With the adoption of artificial intelligence and machine learning tools skyrocketing in the wake of ChatGPT’s launch late last year, its potential to revolutionise private credit has been thrust into the spotlight. Right across the asset class, from deal origination and due diligence through to investor reporting, accounting and risk management, the scope for managers to leverage the efficiencies of AI to work smarter could fundamentally change the status quo.
In California, the TerraCotta Group has long been at the forefront of applying data analytics and quantitative techniques to commercial real estate lending. Founder Tingting Zhang says narrow AI is already proving a powerful addition to real estate credit investment processes by using robots to think like humans.
“If we were to make an investment in a shopping centre, for example, as a human expert we would be very interested in the location of a property,” says Zhang. “The human expert would go for a look around, see how many people were in the shops, how affluent the area looks and how busy the car park is.
“Now, using various machine learning algorithms, we can get that data instantly from government sources, cell phone information, public sources and our own proprietary platform.”
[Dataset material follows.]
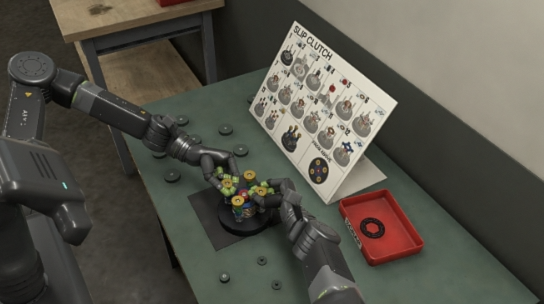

Speed is the big advantage, she says: “The ‘robots’ are very quick to compute. For a human to look at 60 data points would take days, but the machine can do it instantly, it can detect patterns, and it doesn’t make mistakes or take a more optimistic or pessimistic outlook depending on its mood.”
Once the AI has identified an investment as being in a good location, human judgment takes over to move forward in how TerraCotta thinks about the credit.
Outside investment processes, many private funds are looking to integrate AI into their back-office and middle-office processes to speed things up, deliver enhanced insights and save on resources.
“When we talk about AI in fund servicing, we are not yet at the stage of using a friendly robot that produces your NAV while drafting the minutes of your next board meeting and advising on your ESG strategy,” says Agnes Mazurek, global head of private markets innovation at Apex Group.
“It is unlikely we will be there for many years because adoption of AI tools is very gradual. What we have now is a lot of tools that digitise information and we are seeing a lot of initiatives across private credit to create the building blocks to get there.”
Keith Miller, global head of private debt at Apex, says this is reflected in the growing number of conversations about opportunities for AI around the review of underlying assets. “That credit review process has always been incredibly manual but the big win for the asset class is the ability to review the underlying assets from a portfolio and risk monitoring perspective and conduct predictive modelling across assets to deliver scenario analysis.”
Accelex is one company harnessing AI to bring more transparency to the asset class, with technology that gives firms timely access to performance and transaction data from funds in a clean and easy-to-analyse format. Their tool automates the extraction and preparation of data, giving managers quick access to thousands of data points that would previously have taken huge effort to obtain, and allowing them to significantly enhance the accuracy of their reports.
Nicole Weder, co-founder and chief product officer at Accelex, says: “The additional complexity of private debt investments means reporting requires more granular data for investment monitoring and decisions. Debt teams need access to instruments rather than just asset-level information. In response, we have upgraded our data science capabilities to capture that detail.
“Investors want easier access to this data. They want to know what securities we are invested in, where we are in the capital structure, what the risk is, what kind of cashflows will be happening in the future. We also have an analytics suite, because if an investor is able to extract that data in real time, we can tell them what is happening in their portfolio, what the return drivers are, and then they can decide whether they want to make a commitment to the next vintage or the next fund from a particular GP.”
Right tool for the job
Other service providers and technology companies are developing their own tools to automate everything from the calculation of carried interest allocations to deal sourcing and ESG reporting.
Alter Domus has created its own version of ChatGPT and is already using bots across its business to help clients automate complex processes.
Davendra Patel, head of AI and automation at Alter Domus, says: “We have automation that can read emails, take out the attachments, automatically classify them, extract information and then summarise that in a report. We have been working hard on building this for the last four years and we are starting to see the fruits of that. It is a game changer, not only for us but also for our clients.”